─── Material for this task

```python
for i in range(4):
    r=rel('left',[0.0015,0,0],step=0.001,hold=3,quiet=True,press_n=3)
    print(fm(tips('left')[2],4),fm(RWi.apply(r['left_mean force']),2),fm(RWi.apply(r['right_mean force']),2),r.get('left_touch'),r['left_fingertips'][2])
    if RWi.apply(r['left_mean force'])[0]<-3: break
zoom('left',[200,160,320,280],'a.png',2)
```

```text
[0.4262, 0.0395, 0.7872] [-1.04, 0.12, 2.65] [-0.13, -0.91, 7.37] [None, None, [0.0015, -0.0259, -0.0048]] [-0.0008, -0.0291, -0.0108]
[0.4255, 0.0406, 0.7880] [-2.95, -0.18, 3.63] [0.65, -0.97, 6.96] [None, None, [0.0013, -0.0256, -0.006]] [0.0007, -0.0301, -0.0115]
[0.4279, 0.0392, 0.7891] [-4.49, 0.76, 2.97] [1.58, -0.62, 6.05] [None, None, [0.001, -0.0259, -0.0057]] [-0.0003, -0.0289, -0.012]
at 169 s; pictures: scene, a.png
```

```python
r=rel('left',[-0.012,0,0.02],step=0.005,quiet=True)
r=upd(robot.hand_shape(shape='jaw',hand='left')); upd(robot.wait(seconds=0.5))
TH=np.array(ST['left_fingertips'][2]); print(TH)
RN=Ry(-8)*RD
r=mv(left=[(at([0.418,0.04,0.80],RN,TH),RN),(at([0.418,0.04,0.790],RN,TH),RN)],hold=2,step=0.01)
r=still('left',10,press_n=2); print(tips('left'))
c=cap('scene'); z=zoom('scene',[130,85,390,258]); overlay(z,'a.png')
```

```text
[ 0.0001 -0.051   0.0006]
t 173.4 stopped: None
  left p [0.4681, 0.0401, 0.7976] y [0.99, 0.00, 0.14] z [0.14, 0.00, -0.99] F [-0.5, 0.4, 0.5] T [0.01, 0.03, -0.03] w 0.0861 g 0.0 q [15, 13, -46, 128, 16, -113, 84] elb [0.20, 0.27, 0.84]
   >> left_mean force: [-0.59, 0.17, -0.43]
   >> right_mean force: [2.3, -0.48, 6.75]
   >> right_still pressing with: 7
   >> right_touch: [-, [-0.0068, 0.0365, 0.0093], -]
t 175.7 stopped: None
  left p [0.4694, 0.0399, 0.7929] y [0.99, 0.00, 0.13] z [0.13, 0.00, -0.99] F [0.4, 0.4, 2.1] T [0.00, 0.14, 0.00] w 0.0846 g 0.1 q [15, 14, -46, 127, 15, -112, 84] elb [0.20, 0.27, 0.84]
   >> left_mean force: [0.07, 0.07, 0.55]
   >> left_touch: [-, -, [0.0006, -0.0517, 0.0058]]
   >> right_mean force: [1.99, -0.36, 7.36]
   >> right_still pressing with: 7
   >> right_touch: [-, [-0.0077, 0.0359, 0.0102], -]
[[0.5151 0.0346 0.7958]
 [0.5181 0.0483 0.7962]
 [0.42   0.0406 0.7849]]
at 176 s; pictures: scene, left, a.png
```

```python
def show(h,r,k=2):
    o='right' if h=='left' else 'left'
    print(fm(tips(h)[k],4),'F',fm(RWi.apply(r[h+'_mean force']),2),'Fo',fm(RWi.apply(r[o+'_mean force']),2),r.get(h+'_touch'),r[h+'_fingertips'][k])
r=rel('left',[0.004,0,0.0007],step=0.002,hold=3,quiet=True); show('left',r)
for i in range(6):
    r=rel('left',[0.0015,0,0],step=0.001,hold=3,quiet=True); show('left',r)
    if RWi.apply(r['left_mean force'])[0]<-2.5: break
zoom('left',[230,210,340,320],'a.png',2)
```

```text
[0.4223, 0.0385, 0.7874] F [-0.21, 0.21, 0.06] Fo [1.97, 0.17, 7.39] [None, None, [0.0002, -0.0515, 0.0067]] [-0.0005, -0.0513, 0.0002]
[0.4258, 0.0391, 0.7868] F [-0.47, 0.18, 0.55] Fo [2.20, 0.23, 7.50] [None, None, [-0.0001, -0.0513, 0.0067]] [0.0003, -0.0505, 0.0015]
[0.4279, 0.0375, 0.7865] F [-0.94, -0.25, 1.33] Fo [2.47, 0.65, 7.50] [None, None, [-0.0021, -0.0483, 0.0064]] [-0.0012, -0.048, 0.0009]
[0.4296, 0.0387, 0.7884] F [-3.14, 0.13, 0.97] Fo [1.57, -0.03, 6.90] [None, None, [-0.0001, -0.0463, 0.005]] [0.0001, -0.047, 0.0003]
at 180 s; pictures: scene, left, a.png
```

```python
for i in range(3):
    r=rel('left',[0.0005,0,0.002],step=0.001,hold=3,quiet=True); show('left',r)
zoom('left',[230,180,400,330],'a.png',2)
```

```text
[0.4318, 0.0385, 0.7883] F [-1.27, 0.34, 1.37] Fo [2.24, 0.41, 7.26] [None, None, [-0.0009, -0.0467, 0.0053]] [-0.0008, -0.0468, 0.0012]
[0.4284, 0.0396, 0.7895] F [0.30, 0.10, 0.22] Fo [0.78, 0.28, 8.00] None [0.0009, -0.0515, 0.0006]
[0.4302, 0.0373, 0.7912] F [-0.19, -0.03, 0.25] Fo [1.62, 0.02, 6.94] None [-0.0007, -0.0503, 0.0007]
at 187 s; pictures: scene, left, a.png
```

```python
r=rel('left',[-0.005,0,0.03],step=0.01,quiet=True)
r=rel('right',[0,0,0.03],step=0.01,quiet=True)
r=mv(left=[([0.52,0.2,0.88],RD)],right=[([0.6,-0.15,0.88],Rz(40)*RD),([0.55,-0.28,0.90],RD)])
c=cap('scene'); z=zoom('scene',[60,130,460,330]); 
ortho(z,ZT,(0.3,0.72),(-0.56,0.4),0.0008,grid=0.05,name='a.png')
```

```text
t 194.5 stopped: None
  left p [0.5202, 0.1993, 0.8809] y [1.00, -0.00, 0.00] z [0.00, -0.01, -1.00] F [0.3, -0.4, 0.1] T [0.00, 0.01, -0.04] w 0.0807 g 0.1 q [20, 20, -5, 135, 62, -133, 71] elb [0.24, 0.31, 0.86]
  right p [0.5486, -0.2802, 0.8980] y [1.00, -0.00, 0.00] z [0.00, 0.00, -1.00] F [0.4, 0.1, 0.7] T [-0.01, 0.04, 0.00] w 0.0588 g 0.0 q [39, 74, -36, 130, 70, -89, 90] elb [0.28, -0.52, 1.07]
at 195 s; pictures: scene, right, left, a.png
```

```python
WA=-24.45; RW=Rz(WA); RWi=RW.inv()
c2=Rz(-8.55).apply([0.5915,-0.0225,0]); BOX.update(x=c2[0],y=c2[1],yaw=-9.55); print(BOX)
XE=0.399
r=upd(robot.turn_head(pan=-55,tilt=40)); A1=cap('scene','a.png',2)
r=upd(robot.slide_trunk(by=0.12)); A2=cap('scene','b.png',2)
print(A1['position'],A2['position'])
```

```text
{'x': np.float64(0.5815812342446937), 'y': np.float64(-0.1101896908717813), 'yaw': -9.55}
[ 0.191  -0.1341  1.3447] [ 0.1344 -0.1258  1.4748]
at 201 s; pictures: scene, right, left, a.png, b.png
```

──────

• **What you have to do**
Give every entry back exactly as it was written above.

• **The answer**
```python
for i in range(4):
    r=rel('left',[0.0015,0,0],step=0.001,hold=3,quiet=True,press_n=3)
    print(fm(tips('left')[2],4),fm(RWi.apply(r['left_mean force']),2),fm(RWi.apply(r['right_mean force']),2),r.get('left_touch'),r['left_fingertips'][2])
    if RWi.apply(r['left_mean force'])[0]<-3: break
zoom('left',[200,160,320,280],'a.png',2)
```

```text
[0.4262, 0.0395, 0.7872] [-1.04, 0.12, 2.65] [-0.13, -0.91, 7.37] [None, None, [0.0015, -0.0259, -0.0048]] [-0.0008, -0.0291, -0.0108]
[0.4255, 0.0406, 0.7880] [-2.95, -0.18, 3.63] [0.65, -0.97, 6.96] [None, None, [0.0013, -0.0256, -0.006]] [0.0007, -0.0301, -0.0115]
[0.4279, 0.0392, 0.7891] [-4.49, 0.76, 2.97] [1.58, -0.62, 6.05] [None, None, [0.001, -0.0259, -0.0057]] [-0.0003, -0.0289, -0.012]
at 169 s; pictures: scene, a.png
```

```python
r=rel('left',[-0.012,0,0.02],step=0.005,quiet=True)
r=upd(robot.hand_shape(shape='jaw',hand='left')); upd(robot.wait(seconds=0.5))
TH=np.array(ST['left_fingertips'][2]); print(TH)
RN=Ry(-8)*RD
r=mv(left=[(at([0.418,0.04,0.80],RN,TH),RN),(at([0.418,0.04,0.790],RN,TH),RN)],hold=2,step=0.01)
r=still('left',10,press_n=2); print(tips('left'))
c=cap('scene'); z=zoom('scene',[130,85,390,258]); overlay(z,'a.png')
```

```text
[ 0.0001 -0.051   0.0006]
t 173.4 stopped: None
  left p [0.4681, 0.0401, 0.7976] y [0.99, 0.00, 0.14] z [0.14, 0.00, -0.99] F [-0.5, 0.4, 0.5] T [0.01, 0.03, -0.03] w 0.0861 g 0.0 q [15, 13, -46, 128, 16, -113, 84] elb [0.20, 0.27, 0.84]
   >> left_mean force: [-0.59, 0.17, -0.43]
   >> right_mean force: [2.3, -0.48, 6.75]
   >> right_still pressing with: 7
   >> right_touch: [-, [-0.0068, 0.0365, 0.0093], -]
t 175.7 stopped: None
  left p [0.4694, 0.0399, 0.7929] y [0.99, 0.00, 0.13] z [0.13, 0.00, -0.99] F [0.4, 0.4, 2.1] T [0.00, 0.14, 0.00] w 0.0846 g 0.1 q [15, 14, -46, 127, 15, -112, 84] elb [0.20, 0.27, 0.84]
   >> left_mean force: [0.07, 0.07, 0.55]
   >> left_touch: [-, -, [0.0006, -0.0517, 0.0058]]
   >> right_mean force: [1.99, -0.36, 7.36]
   >> right_still pressing with: 7
   >> right_touch: [-, [-0.0077, 0.0359, 0.0102], -]
[[0.5151 0.0346 0.7958]
 [0.5181 0.0483 0.7962]
 [0.42   0.0406 0.7849]]
at 176 s; pictures: scene, left, a.png
```

```python
def show(h,r,k=2):
    o='right' if h=='left' else 'left'
    print(fm(tips(h)[k],4),'F',fm(RWi.apply(r[h+'_mean force']),2),'Fo',fm(RWi.apply(r[o+'_mean force']),2),r.get(h+'_touch'),r[h+'_fingertips'][k])
r=rel('left',[0.004,0,0.0007],step=0.002,hold=3,quiet=True); show('left',r)
for i in range(6):
    r=rel('left',[0.0015,0,0],step=0.001,hold=3,quiet=True); show('left',r)
    if RWi.apply(r['left_mean force'])[0]<-2.5: break
zoom('left',[230,210,340,320],'a.png',2)
```

```text
[0.4223, 0.0385, 0.7874] F [-0.21, 0.21, 0.06] Fo [1.97, 0.17, 7.39] [None, None, [0.0002, -0.0515, 0.0067]] [-0.0005, -0.0513, 0.0002]
[0.4258, 0.0391, 0.7868] F [-0.47, 0.18, 0.55] Fo [2.20, 0.23, 7.50] [None, None, [-0.0001, -0.0513, 0.0067]] [0.0003, -0.0505, 0.0015]
[0.4279, 0.0375, 0.7865] F [-0.94, -0.25, 1.33] Fo [2.47, 0.65, 7.50] [None, None, [-0.0021, -0.0483, 0.0064]] [-0.0012, -0.048, 0.0009]
[0.4296, 0.0387, 0.7884] F [-3.14, 0.13, 0.97] Fo [1.57, -0.03, 6.90] [None, None, [-0.0001, -0.0463, 0.005]] [0.0001, -0.047, 0.0003]
at 180 s; pictures: scene, left, a.png
```

```python
for i in range(3):
    r=rel('left',[0.0005,0,0.002],step=0.001,hold=3,quiet=True); show('left',r)
zoom('left',[230,180,400,330],'a.png',2)
```

```text
[0.4318, 0.0385, 0.7883] F [-1.27, 0.34, 1.37] Fo [2.24, 0.41, 7.26] [None, None, [-0.0009, -0.0467, 0.0053]] [-0.0008, -0.0468, 0.0012]
[0.4284, 0.0396, 0.7895] F [0.30, 0.10, 0.22] Fo [0.78, 0.28, 8.00] None [0.0009, -0.0515, 0.0006]
[0.4302, 0.0373, 0.7912] F [-0.19, -0.03, 0.25] Fo [1.62, 0.02, 6.94] None [-0.0007, -0.0503, 0.0007]
at 187 s; pictures: scene, left, a.png
```

```python
r=rel('left',[-0.005,0,0.03],step=0.01,quiet=True)
r=rel('right',[0,0,0.03],step=0.01,quiet=True)
r=mv(left=[([0.52,0.2,0.88],RD)],right=[([0.6,-0.15,0.88],Rz(40)*RD),([0.55,-0.28,0.90],RD)])
c=cap('scene'); z=zoom('scene',[60,130,460,330]); 
ortho(z,ZT,(0.3,0.72),(-0.56,0.4),0.0008,grid=0.05,name='a.png')
```

```text
t 194.5 stopped: None
  left p [0.5202, 0.1993, 0.8809] y [1.00, -0.00, 0.00] z [0.00, -0.01, -1.00] F [0.3, -0.4, 0.1] T [0.00, 0.01, -0.04] w 0.0807 g 0.1 q [20, 20, -5, 135, 62, -133, 71] elb [0.24, 0.31, 0.86]
  right p [0.5486, -0.2802, 0.8980] y [1.00, -0.00, 0.00] z [0.00, 0.00, -1.00] F [0.4, 0.1, 0.7] T [-0.01, 0.04, 0.00] w 0.0588 g 0.0 q [39, 74, -36, 130, 70, -89, 90] elb [0.28, -0.52, 1.07]
at 195 s; pictures: scene, right, left, a.png
```

```python
WA=-24.45; RW=Rz(WA); RWi=RW.inv()
c2=Rz(-8.55).apply([0.5915,-0.0225,0]); BOX.update(x=c2[0],y=c2[1],yaw=-9.55); print(BOX)
XE=0.399
r=upd(robot.turn_head(pan=-55,tilt=40)); A1=cap('scene','a.png',2)
r=upd(robot.slide_trunk(by=0.12)); A2=cap('scene','b.png',2)
print(A1['position'],A2['position'])
```

```text
{'x': np.float64(0.5815812342446937), 'y': np.float64(-0.1101896908717813), 'yaw': -9.55}
[ 0.191  -0.1341  1.3447] [ 0.1344 -0.1258  1.4748]
at 201 s; pictures: scene, right, left, a.png, b.png
```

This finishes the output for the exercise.